I’m still struggling with getting an image bounding box dataset working.
I got some wrong input because on data.show_batch it dies on this lines of code:
/usr/local/lib/python3.6/site-packages/fastai/torch_core.py in tensor(x, *rest)
68 # XXX: Pytorch bug in dataloader using num_workers>0; TODO: create repro and report
69 if is_listy(x) and len(x)==0: return tensor(0)
—> 70 return torch.tensor(x) if is_listy(x) else as_tensor(x)
71
72 def np_address(x:np.ndarray)->int:
TypeError: can’t convert np.ndarray of type numpy.object_. The only supported types are: double, float, float16, int64, int32, and uint8.

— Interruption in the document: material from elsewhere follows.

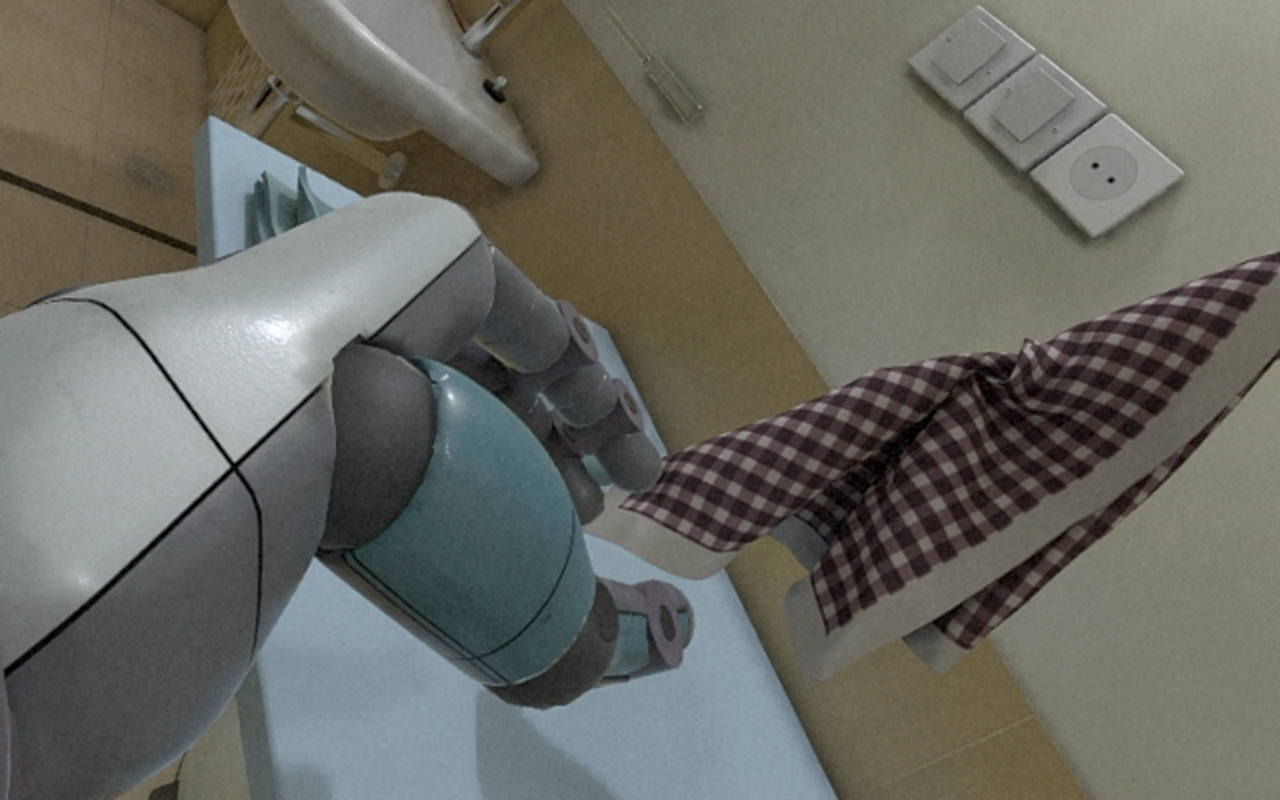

At that point x is “[list([0, 0, 100, 100]) list([200, 200, 100, 100])]”, which indeed results in an error when trying 'torch.tensor(x)"

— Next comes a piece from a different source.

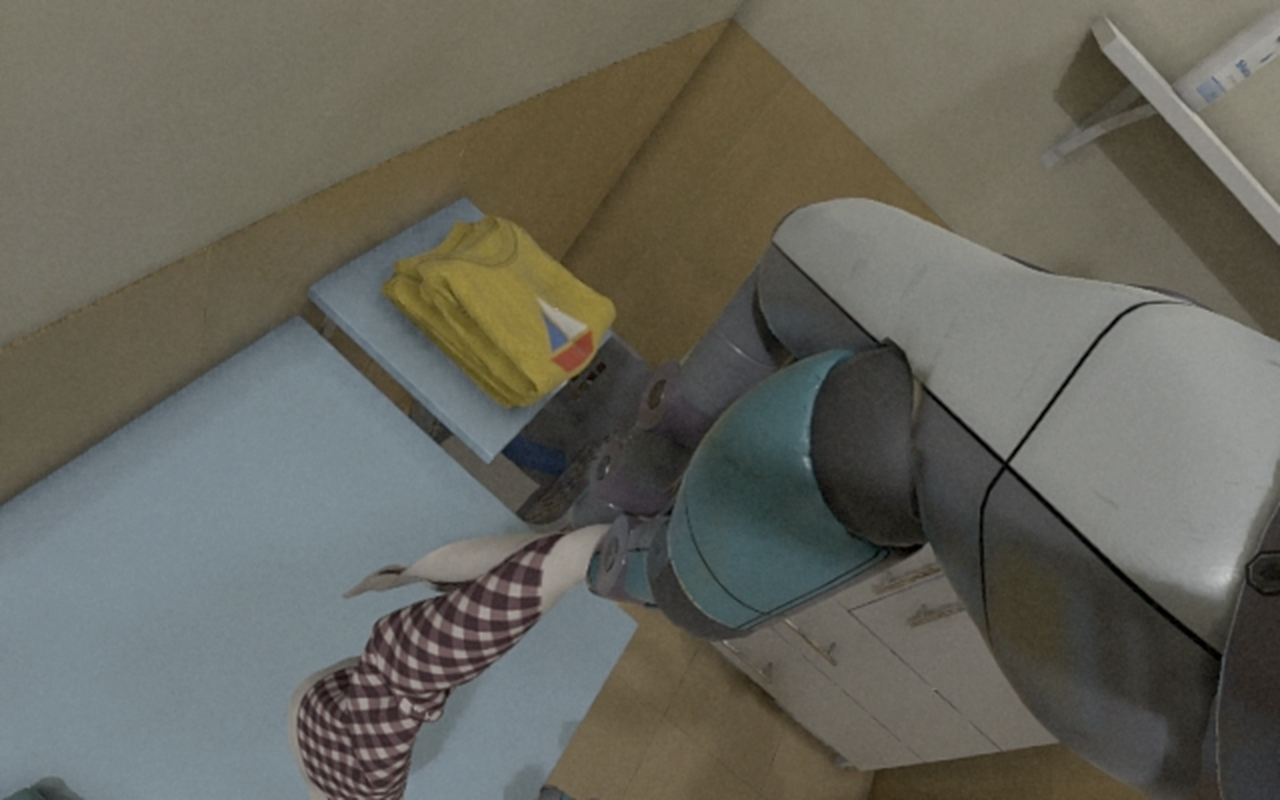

I created the dataset like this:
data = (ObjectItemList.from_df(img_df, path, folder=’’)
.random_split_by_pct()
.label_from_func(get_y_func)
.transform(get_transforms(), size=300, tfm_y=True)
.databunch(bs=20, collate_fn=bb_pad_collate))

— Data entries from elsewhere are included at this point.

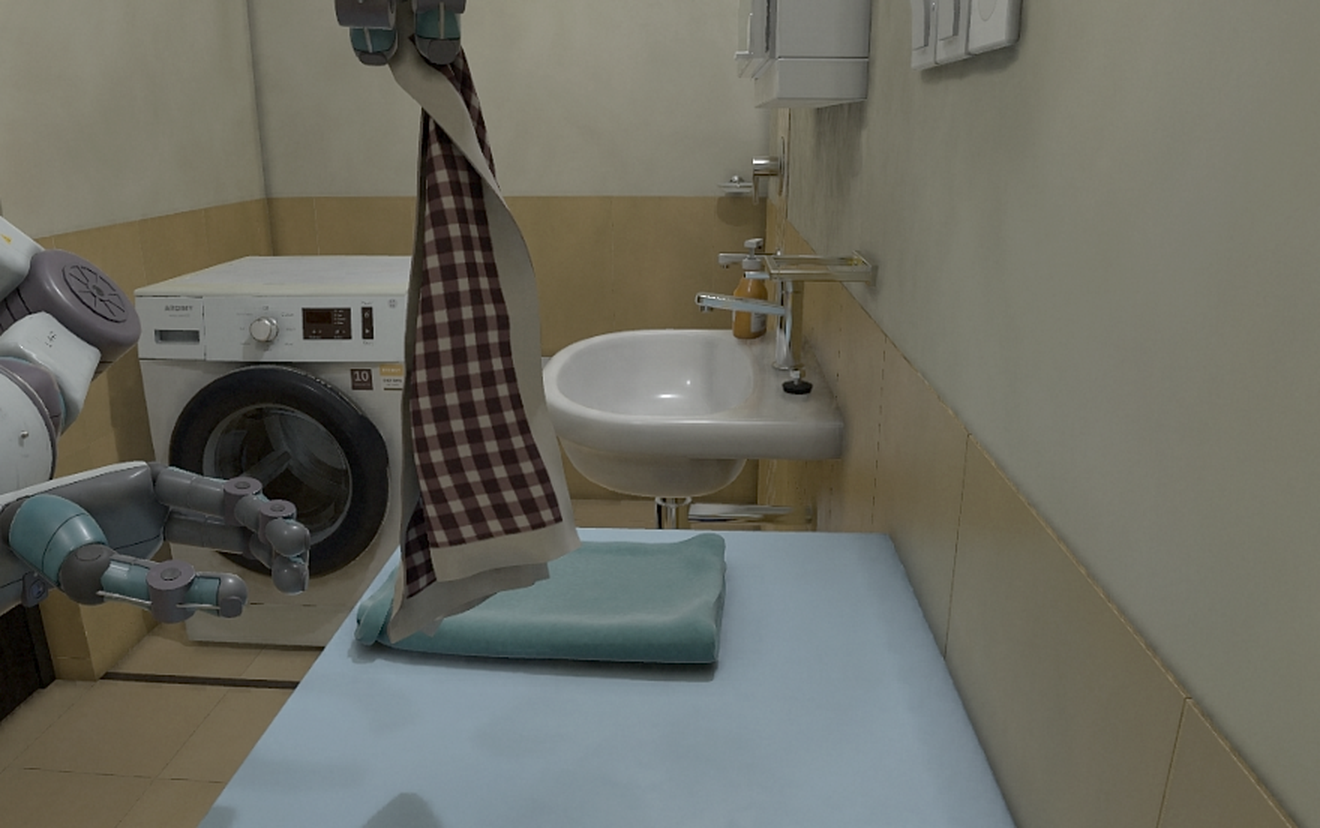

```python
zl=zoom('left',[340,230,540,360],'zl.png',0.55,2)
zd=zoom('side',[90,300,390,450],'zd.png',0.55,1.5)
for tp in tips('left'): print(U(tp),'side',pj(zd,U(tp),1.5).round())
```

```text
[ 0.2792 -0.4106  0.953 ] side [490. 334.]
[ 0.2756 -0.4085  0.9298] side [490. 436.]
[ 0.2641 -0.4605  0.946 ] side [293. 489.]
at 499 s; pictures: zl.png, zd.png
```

img_df is a dataframe with images. img_df.head() gives:
I have simplified get_y_func to debug more easily by returning a fixed list of bounding boxes and labels for each image:
get_y_func = lambda o:[[[0,0,100,100],[200,200,100,100]],[‘text’,‘text’]]
Any suggestions/tips/help is welcome, thanks so much in advance!